Protests erupt in Iran after the death of Mahsa Amini

The 22-year-old’s death in Iranian police custody has set off protests all over the country and could “be the spark that ignites Iran around women’s rights”. Amini was allegedly arrested by the country’s morality police for showing her hair and breaking the laws on wearing a hijab; her father has said she was beaten to death in custody. The backlash has been immense; British Iranian actor Omid Djalili has called it “Iran’s George Floyd” moment.

CNN says Iran’s president tried to make a hijab a condition for interview

An interview between CNN’s chief international anchor, Christiane Amanpour, and the Iranian president, Ebrahim Raisi, was cancelled after Amanpour refused to wear a hijab. It seems likely that Raisi wanted to capture an image of New York-based Amanpour wearing a hijab to use as propaganda – a signal to women protesting back in Iran. Good for Amanpour on refusing to let herself be used that way.

Josh Hawley thinks there’s only one gender

In a fundraising email, the conservative lawmaker and self-proclaimed expert on manliness said that teaching children that “more than one gender” exists is “transgender propaganda”. Bit of a Freudian slip there, Josh. Why not just come out and say directly that you don’t think women are people?

‘How many women were abused to make that Tesla?’

Seven women are suing Elon Musk’s electric car company alleging sexual harassment.

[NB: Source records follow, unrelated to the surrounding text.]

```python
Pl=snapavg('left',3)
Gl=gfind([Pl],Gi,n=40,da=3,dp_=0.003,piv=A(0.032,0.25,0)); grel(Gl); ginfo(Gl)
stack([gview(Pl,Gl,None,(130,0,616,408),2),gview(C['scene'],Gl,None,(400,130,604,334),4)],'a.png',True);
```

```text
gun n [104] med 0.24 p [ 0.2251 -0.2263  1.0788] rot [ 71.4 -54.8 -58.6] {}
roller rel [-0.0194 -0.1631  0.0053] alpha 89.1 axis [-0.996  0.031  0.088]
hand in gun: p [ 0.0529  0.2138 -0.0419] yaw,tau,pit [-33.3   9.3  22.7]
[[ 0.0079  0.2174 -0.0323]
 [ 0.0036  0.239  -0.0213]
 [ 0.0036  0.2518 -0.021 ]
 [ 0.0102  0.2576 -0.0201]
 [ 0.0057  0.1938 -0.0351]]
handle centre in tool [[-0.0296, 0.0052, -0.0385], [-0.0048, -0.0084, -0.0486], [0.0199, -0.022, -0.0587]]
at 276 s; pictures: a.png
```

How Russia’s trolls undermined the US Women’s March movement

The New York Times has a must-read report on how Russia’s Internet Research Agency used online trolls to attack the Women’s March and fracture alliances on the left. The trolls tested out different messages, but the best performing attacks were on Women’s March co-chair Linda Sarsour, a Palestinian American activist who wears a hijab. One hundred and fifty-two different Russian accounts produced material on Sarsour, upending her life and damaging her reputation.

The week in poultryarchy

Last week, the US Food and Drug Administration issued a warning: don’t cook chicken in NyQuil or other cough and cold medicine. Why would anyone do that in the first place? Because of a TikTok food challenge, according to the FDA. Media outlets jumped all over the warning. Crazy kids are all eating poisonous chicken for TikTok Likes is a tempting narrative after all. But it would appear that rumours of a NyQuil chicken challenge are grossly exaggerated. As Eater noted: “NyQuil chicken proves one of our worst collective tendencies online: to see something, take it at face value, and amplify it … What we ultimately do is bring a sense of legitimacy to that thing – if enough news sites tell you not to cook NyQuil chicken, it might start to seem like lots of people are actually cooking NyQuil chicken.” (OK, but, also, please don’t cook NyQuil chicken.)